Introduction and Summary
While the last chapter focused on equations and systems of equations, this chapter deals with inequalities and systems of inequalities. Inequalities in one variable are introduced in algebra I; in algebra II, we turn our attention to inequalities in two variables.
The first section explains how to graph an inequality on the xy -plane. Graphing an inequality in 2 dimensional space (a graph with 2 variables) is similar to graphing an inequality on the number line. Both involve treating the inequality as an equation, solving the equation, and testing points. In the 2 variable case, however, the solution to the equation is a line, not a single point. It is this line that divides the xy -graph into two regions: one that satisfies the inequality, and one that does not.

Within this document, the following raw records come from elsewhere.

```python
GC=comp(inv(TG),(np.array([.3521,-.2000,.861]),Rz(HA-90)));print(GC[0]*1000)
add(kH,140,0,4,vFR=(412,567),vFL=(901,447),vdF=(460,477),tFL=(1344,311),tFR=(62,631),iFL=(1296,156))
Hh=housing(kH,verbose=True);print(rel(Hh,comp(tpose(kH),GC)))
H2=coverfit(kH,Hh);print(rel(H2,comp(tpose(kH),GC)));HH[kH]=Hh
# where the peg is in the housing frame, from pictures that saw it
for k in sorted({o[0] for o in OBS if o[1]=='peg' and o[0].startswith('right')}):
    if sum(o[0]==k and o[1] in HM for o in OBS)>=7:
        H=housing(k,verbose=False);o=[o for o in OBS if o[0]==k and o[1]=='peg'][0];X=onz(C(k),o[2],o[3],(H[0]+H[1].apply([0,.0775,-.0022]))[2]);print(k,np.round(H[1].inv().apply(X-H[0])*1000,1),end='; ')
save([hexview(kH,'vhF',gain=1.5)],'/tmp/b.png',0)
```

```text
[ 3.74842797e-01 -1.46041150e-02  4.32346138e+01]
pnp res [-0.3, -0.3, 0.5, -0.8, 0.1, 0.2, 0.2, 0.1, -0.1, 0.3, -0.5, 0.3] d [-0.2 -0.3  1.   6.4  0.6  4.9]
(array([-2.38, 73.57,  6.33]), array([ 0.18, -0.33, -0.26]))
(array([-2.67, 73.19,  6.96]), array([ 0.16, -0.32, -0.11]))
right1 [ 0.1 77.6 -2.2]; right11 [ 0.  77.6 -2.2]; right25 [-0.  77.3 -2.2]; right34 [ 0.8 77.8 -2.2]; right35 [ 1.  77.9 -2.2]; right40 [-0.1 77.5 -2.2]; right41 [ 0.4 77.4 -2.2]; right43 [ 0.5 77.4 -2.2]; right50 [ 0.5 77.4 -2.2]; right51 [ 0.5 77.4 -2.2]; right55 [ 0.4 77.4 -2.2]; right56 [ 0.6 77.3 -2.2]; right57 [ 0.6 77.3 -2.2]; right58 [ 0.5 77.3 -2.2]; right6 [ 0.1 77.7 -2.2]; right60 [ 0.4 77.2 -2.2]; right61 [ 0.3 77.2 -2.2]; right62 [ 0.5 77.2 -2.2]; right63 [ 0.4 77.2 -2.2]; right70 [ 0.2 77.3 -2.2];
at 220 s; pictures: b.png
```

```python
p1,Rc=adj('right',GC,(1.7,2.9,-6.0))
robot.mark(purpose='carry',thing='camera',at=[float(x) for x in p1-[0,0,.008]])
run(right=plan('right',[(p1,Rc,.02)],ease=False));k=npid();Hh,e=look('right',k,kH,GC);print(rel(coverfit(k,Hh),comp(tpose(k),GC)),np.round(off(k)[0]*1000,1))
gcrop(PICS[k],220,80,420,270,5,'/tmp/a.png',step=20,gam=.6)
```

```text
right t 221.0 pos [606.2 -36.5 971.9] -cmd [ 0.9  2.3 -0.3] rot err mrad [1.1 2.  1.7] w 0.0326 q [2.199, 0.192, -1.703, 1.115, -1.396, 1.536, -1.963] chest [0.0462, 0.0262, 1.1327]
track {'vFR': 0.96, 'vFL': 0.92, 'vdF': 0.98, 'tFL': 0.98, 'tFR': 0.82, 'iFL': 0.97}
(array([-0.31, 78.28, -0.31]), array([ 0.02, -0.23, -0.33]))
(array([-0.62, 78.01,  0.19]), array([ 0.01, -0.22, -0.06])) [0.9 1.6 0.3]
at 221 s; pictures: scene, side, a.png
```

The second section deals with systems of inequalities. Unlike systems of equations, systems of inequalities generally do not have a single solution; rather, systems of inequalities describe an entire region. Thus, it makes sense to find this region by graphing the inequalities. This section explains how to solve systems of inequalities by graphing.
The third section provides an application of inequalities--linear programming. Linear programming is a process by which constraints are turned into inequalities and graphed, and a value is maximized or minimized. This is especially useful in economics, in which linear programming is used to maximize revenue, minimize cost, and maximize profit.
Inequalities have other applications in addition to linear programming. They are used to describe the relationship between any two quantities when one quantity "limits" the other. These relationships appear frequently in physics and chemistry, as well as in everyday life. Inequalities are also used to find viable values of variables against several constraints.